Additionally, intermittent preventive treatment in infants (IPTi) is recommended by the WHO [43]. Intermittent preventive treatment in children (IPTc), especially in schoolchildren (IPTsc), is a proven malaria control strategy [4446]. In Africa, school-aged children represent 26% of the population, and nearly half of these children have at least one malaria infection each year [47]. In evaluating different schedules, children were treated every 5 months, 4 months, 3 months, 2 months or every month with sulfadoxine–pyrimethamine, sulfadoxine–pyrimethamine–amodiaquine, sulfadoxine–pyrimethamine–artesunate, amodiaquine–artesunate, or dihydroartemisinin–piperaquine [46, 4852]. Doxycycline, which is a low-half-life drug (20 h) [11], could be associated with long-half-life drugs such as amodiaquine, piperaquine or sulfadoxine–pyrimethamine in young children for IPTsc. An advantage of using doxycycline is its mechanism of action which differs from those of most currently used anti-malarial drugs by inhibiting proteins implicated in apicoplast metabolism [11, 53, 54].
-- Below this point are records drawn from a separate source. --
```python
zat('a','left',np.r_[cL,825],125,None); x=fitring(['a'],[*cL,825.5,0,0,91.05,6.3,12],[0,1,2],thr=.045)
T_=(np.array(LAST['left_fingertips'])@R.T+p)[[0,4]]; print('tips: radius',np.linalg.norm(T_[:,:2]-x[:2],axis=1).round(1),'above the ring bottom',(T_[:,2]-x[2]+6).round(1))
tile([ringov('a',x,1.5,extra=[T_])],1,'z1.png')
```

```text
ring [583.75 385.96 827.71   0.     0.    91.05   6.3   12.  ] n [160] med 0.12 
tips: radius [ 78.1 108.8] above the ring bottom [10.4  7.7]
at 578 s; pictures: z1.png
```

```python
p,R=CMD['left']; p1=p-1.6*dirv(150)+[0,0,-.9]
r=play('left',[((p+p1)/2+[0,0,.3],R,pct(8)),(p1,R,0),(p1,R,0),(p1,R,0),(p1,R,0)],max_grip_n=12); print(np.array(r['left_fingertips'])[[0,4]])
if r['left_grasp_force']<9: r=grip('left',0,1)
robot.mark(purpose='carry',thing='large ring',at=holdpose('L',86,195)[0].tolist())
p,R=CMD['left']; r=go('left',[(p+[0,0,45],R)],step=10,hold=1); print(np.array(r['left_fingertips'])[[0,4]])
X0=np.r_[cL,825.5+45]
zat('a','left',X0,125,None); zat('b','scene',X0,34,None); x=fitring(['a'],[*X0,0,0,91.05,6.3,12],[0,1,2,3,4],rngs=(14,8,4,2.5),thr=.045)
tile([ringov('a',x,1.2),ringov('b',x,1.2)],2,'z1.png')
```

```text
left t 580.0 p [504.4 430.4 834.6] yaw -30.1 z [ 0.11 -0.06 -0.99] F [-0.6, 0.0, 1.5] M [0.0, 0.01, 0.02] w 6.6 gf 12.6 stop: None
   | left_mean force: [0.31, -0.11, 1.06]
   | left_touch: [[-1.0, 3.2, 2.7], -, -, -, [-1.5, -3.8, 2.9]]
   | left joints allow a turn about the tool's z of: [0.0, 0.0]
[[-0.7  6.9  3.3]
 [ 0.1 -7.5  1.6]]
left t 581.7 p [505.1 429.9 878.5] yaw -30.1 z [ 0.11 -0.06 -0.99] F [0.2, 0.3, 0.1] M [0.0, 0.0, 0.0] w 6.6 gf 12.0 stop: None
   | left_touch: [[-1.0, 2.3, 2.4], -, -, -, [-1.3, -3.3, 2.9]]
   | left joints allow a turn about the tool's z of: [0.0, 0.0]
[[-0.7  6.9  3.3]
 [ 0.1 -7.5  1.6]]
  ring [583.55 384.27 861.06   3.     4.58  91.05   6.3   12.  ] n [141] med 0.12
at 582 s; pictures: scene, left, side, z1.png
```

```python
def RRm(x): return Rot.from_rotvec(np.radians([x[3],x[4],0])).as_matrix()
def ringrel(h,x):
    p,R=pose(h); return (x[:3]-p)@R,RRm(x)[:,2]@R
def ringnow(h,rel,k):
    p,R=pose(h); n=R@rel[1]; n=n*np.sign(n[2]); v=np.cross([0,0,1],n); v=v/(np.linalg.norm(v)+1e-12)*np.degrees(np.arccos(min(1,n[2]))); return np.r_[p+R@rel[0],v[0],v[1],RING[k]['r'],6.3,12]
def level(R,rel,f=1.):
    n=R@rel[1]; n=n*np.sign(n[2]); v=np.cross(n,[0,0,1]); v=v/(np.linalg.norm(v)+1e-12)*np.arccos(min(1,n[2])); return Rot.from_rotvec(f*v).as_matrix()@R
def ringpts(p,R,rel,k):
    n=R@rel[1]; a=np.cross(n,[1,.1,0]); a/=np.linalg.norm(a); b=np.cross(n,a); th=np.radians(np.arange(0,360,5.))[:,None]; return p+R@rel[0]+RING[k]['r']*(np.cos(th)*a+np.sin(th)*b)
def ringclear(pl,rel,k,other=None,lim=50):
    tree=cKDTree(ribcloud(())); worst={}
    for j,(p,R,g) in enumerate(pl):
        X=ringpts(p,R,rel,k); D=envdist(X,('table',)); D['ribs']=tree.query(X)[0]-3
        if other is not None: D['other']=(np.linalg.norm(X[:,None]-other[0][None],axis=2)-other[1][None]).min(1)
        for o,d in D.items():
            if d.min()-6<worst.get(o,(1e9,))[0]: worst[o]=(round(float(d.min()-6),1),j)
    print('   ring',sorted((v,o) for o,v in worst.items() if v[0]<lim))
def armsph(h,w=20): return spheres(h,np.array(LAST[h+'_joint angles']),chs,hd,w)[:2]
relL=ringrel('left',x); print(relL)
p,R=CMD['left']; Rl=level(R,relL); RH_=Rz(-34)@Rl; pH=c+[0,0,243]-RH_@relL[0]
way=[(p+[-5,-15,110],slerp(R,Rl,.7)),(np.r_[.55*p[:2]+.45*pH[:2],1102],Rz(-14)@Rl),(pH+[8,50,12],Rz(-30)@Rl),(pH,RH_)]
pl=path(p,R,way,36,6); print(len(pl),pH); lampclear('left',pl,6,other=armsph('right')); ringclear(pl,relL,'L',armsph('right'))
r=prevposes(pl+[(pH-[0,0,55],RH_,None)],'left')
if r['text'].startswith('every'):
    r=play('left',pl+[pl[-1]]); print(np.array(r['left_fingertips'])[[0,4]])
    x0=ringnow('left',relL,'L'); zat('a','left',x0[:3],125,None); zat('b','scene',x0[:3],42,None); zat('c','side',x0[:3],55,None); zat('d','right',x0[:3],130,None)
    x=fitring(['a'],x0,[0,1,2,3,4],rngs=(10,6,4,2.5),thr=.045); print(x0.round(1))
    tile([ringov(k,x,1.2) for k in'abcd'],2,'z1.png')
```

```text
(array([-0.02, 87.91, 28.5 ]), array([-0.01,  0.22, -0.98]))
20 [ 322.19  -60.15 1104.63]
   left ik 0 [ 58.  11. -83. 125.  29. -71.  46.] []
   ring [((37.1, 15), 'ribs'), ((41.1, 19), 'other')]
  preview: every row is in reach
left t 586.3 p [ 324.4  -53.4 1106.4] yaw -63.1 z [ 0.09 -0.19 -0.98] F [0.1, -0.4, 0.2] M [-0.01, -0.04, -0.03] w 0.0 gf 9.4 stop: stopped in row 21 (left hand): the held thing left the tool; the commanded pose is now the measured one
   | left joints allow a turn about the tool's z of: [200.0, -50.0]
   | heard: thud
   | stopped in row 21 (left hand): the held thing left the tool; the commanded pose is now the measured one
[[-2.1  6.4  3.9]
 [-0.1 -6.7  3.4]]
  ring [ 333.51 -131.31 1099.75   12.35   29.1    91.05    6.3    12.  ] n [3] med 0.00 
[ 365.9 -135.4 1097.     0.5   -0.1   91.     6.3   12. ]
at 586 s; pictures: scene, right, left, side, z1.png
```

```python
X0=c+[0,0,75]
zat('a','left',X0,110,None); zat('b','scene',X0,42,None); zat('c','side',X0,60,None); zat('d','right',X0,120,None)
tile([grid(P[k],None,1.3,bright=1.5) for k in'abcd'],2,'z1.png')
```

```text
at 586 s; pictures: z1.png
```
However, the use of doxycycline for malaria chemoprophylaxis could raise the risk of selecting resistant bacterial pathogens to antibiotics [55]. The microbiome plays an important role in human health, and changes in the microbial flora can lead to resistance or infection by pathogenic bacteria. Proliferation of pathogenic bacteria in the human microbiome has been documented following antibiotic exposure [56, 57]. Q fever endocarditis patients treated with doxycycline presented significantly lower concentrations of BacteroidetesFirmicutes and Lactobacillus [58], a finding that was also observed with the anti-malarial hydroxychloroquine [58]. Anti-malarial drugs certainly have an impact on the microbiota. It is important to determine the effects of doxycycline on the microbiome, especially if multiple antibacterial combinations are used like sulfadoxine–pyrimethamine and doxycycline, especially in young children. The impact of long-term chemoprophylaxis with doxycycline on bacterial pathogens is documented only in military clinical cases with the acquisition of multi-drug resistance by bacteria [5962]. However, these increases in multi-drug-resistant bacteria were likely associated with environmental exposures rather than doxycycline exposure. Only outbreaks of Panton-Valentine leukocidin-positive, doxycycline-resistant, methicillin-susceptible Staphylococcus aureus infections have been linked to long-term chemoprophylaxis with doxycycline in soldiers under deployment [63]. There is no published information on the development of bacterial resistance after short-courses of doxycycline used in malaria prophylaxis.

Conclusions

Doxycycline was developed after tetracycline and was labelled with the same side-effects as the earlier tetracyclines, including the risk of yellow tooth discolouration and dental enamel hypoplasia in children under 8 years of age. However, recent studies report little or no effects of doxycycline on tooth staining or dental enamel hypoplasia in children under 8 years of age. In the United States, the CDC have recommended the use of doxycycline for the treatment of acute and chronic Q fever and tick-borne rickettsial diseases in young children. It is time to rehabilitate doxycycline and to recommend it in combination with the use of quinine for malaria treatment when ACT is unavailable or when the treatment of severe malaria with artesunate fails, in children under 8 years of age. Doxycycline could also be associated with long-half-life drugs such as amodiaquine, piperaquine or sulfadoxine–pyrimethamine in young children for IPTsc.